Nucleotide BLAST (http://blast.ncbi.nlm.nih.gov/Blast.cgi) analysis showed that CHN-BJ-R14 and rHEV-Cy1 were most closely related to genotype 3 HEV with a maximum nucleotide identity of 81%, with the exception of 3 other rabbit HEV strains isolated in Gansu (13) and Beijing (21). However, several unique features possessed only by rabbit HEVs, but not genotype 3 or other HEV strains, were observed in the 2 rabbit HEV isolates of this study. These features, discovered in a previous study (21), were characterized by an insertion of 31 aa in ORF1 (929–959 aa) and a unique A residue at nt 13 (sites based on CHN-BJ-R14) in the 5′ UTR (data not shown).

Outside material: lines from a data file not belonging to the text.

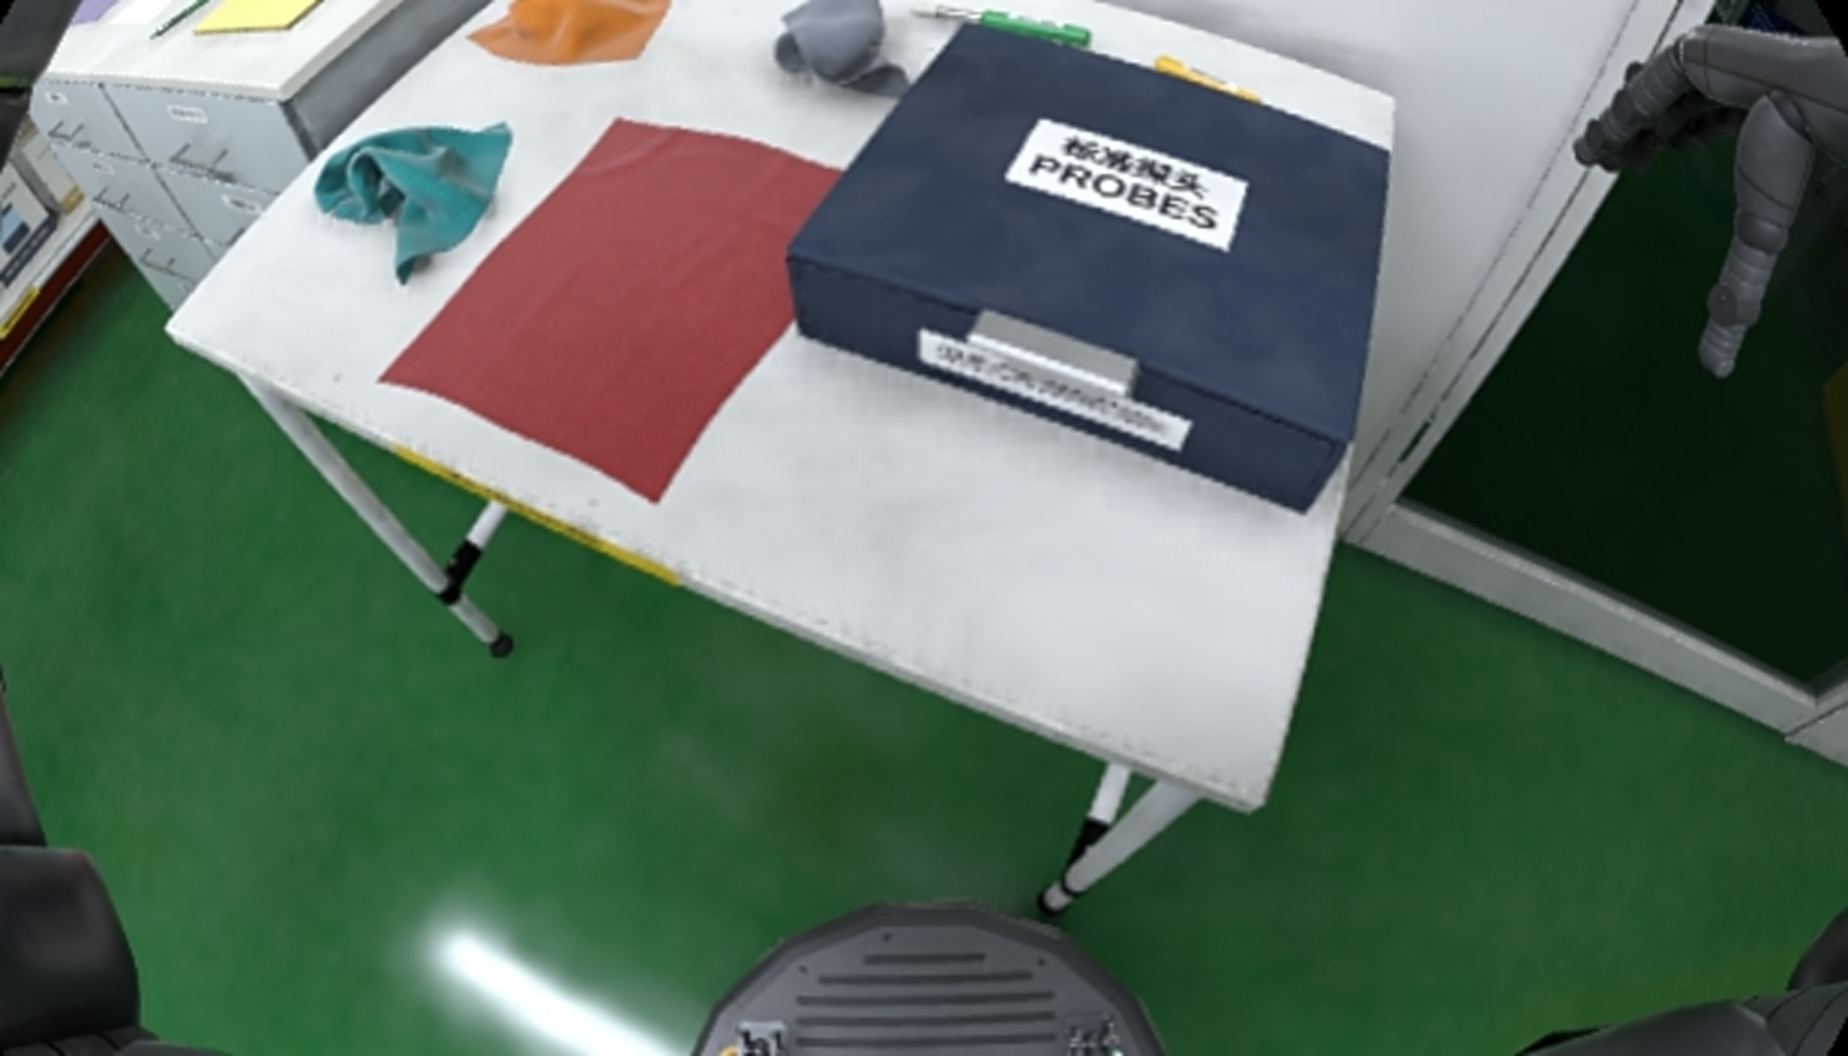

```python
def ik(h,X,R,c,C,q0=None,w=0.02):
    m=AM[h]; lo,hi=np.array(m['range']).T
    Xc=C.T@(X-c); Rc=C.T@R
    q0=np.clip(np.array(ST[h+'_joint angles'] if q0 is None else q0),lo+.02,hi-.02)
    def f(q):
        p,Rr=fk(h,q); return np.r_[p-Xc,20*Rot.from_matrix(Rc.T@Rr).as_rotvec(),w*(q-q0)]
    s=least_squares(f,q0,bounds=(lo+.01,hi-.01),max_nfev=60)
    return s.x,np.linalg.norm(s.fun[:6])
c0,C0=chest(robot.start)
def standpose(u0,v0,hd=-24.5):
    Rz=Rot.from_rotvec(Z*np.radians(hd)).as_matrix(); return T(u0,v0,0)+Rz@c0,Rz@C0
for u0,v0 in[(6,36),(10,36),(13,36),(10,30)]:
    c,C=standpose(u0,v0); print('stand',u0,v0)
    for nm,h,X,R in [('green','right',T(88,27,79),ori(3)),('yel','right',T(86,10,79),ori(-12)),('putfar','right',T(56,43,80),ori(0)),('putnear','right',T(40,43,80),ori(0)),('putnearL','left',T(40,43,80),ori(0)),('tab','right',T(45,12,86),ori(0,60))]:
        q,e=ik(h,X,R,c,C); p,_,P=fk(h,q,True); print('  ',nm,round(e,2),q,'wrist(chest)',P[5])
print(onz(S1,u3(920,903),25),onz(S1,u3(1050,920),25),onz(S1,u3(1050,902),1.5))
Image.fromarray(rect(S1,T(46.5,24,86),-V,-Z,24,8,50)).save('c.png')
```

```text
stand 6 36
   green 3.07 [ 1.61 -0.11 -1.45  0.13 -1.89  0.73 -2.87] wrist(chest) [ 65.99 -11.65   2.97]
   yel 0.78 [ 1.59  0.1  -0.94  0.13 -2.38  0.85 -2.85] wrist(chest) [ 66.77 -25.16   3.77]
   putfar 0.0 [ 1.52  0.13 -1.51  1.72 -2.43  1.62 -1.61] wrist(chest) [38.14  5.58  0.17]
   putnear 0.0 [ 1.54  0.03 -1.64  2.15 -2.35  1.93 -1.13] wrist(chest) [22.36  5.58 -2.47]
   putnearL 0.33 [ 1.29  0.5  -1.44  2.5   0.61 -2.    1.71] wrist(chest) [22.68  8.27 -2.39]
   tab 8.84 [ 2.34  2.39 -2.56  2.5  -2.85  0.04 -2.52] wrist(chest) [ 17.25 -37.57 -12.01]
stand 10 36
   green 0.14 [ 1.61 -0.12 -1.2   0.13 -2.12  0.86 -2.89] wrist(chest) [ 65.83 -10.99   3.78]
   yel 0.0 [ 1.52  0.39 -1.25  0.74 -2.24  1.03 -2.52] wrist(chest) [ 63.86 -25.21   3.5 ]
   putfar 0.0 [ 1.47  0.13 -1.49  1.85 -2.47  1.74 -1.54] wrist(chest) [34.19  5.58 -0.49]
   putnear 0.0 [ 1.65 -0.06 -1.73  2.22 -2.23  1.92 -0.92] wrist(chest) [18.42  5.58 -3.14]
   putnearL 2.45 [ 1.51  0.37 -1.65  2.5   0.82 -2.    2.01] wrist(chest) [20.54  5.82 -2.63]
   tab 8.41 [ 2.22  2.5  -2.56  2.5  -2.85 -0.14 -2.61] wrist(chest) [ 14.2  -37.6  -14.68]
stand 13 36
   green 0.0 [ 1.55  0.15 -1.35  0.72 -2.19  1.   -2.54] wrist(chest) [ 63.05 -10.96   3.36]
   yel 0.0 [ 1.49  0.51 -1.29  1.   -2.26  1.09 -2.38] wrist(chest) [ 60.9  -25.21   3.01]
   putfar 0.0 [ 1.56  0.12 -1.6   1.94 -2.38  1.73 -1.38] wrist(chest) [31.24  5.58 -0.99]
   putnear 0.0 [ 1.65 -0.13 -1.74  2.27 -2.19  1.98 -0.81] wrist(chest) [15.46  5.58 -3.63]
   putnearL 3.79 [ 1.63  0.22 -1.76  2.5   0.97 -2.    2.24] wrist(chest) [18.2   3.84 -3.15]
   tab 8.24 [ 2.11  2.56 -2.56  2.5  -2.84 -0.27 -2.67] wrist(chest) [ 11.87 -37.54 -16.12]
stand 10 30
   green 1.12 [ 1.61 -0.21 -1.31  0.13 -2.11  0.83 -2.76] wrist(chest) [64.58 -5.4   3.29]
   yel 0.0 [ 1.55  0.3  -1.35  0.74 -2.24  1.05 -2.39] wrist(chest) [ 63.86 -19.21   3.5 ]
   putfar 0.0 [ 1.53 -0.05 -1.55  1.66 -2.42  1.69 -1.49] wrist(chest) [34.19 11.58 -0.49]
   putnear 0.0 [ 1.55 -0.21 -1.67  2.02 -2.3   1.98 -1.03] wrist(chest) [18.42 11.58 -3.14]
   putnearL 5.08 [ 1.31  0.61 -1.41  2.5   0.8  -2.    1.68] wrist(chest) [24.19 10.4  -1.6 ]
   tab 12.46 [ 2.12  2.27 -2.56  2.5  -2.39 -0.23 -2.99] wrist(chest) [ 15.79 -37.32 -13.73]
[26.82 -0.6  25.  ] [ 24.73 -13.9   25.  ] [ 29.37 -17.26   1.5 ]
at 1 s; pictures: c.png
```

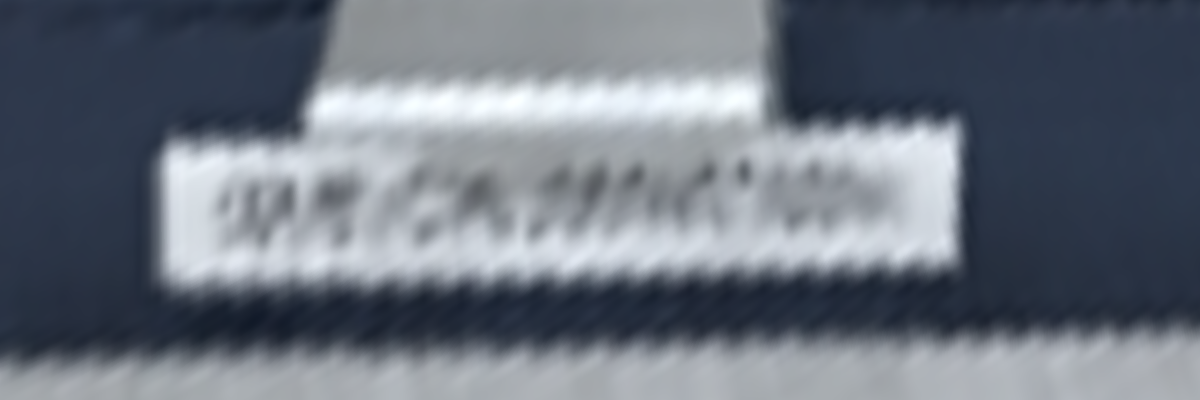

Both control rabbits remained negative for HEV RNA throughout the study. Viremia and fecal shedding of HEV were detected in rabbits inoculated with the rabbit HEV inoculum. Both rabbits were necropsied, at 5.5 wpi and 12 wpi, respectively, when ALT elevation was observed, and HEV RNA was detected simultaneously in serum and feces. Bile and 9 different types of tissues and organs were collected and tested for positive-stranded HEV RNA. Positive-stranded HEV RNA was detected in bile and in 5 of the tissues—liver, kidney, small intestine, spleen, and stomach. Detection of positive-stranded HEV RNA from various tissues and organs did not indicate that the virus was replicating in these tissues because contamination of the tissue samples by virus circulating in the blood could not be ruled out. To further identify the replicating sites of HEV, we screened for negative-stranded RNA, which is an intermediate product during HEV replication, in all tissues that were positive for the positive-stranded HEV RNA. Negative-stranded RNA was also detectable in the 5 types of tissues. The positive products were sequenced and found to be identical to the original inoculum.